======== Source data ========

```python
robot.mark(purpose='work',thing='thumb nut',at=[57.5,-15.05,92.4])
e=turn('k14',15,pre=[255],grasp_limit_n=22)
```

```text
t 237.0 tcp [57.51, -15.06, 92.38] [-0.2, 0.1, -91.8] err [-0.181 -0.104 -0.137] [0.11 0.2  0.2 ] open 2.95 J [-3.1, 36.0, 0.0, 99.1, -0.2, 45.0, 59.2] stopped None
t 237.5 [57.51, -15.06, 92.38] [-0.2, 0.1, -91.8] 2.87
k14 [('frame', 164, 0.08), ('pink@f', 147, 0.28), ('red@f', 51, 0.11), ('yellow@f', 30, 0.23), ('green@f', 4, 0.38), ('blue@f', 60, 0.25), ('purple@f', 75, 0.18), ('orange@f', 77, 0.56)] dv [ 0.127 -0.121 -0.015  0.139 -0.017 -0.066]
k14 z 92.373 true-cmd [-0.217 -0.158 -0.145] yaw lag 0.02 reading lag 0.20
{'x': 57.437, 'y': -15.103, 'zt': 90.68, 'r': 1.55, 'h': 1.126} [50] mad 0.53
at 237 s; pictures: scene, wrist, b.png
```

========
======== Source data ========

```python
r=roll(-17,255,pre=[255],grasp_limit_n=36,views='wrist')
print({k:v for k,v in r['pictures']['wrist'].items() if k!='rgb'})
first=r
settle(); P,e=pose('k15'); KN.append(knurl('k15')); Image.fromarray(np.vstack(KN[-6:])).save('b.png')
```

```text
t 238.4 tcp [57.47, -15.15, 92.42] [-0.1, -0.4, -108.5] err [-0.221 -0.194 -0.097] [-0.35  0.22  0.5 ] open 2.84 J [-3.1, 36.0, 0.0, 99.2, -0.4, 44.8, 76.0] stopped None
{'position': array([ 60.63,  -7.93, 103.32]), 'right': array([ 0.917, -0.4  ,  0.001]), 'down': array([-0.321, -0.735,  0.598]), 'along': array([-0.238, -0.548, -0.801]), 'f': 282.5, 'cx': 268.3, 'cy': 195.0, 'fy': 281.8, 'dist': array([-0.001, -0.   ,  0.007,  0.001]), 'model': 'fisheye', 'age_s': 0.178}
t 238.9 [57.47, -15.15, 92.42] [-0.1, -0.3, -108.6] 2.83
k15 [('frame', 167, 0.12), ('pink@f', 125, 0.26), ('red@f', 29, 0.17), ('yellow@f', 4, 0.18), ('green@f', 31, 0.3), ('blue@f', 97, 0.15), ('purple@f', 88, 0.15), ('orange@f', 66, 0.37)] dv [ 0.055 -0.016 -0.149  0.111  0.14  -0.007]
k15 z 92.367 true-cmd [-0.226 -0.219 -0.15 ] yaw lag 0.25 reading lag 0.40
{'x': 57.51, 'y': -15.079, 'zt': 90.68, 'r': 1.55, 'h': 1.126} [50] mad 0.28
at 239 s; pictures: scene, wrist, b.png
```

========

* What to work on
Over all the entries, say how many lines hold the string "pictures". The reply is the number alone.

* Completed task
3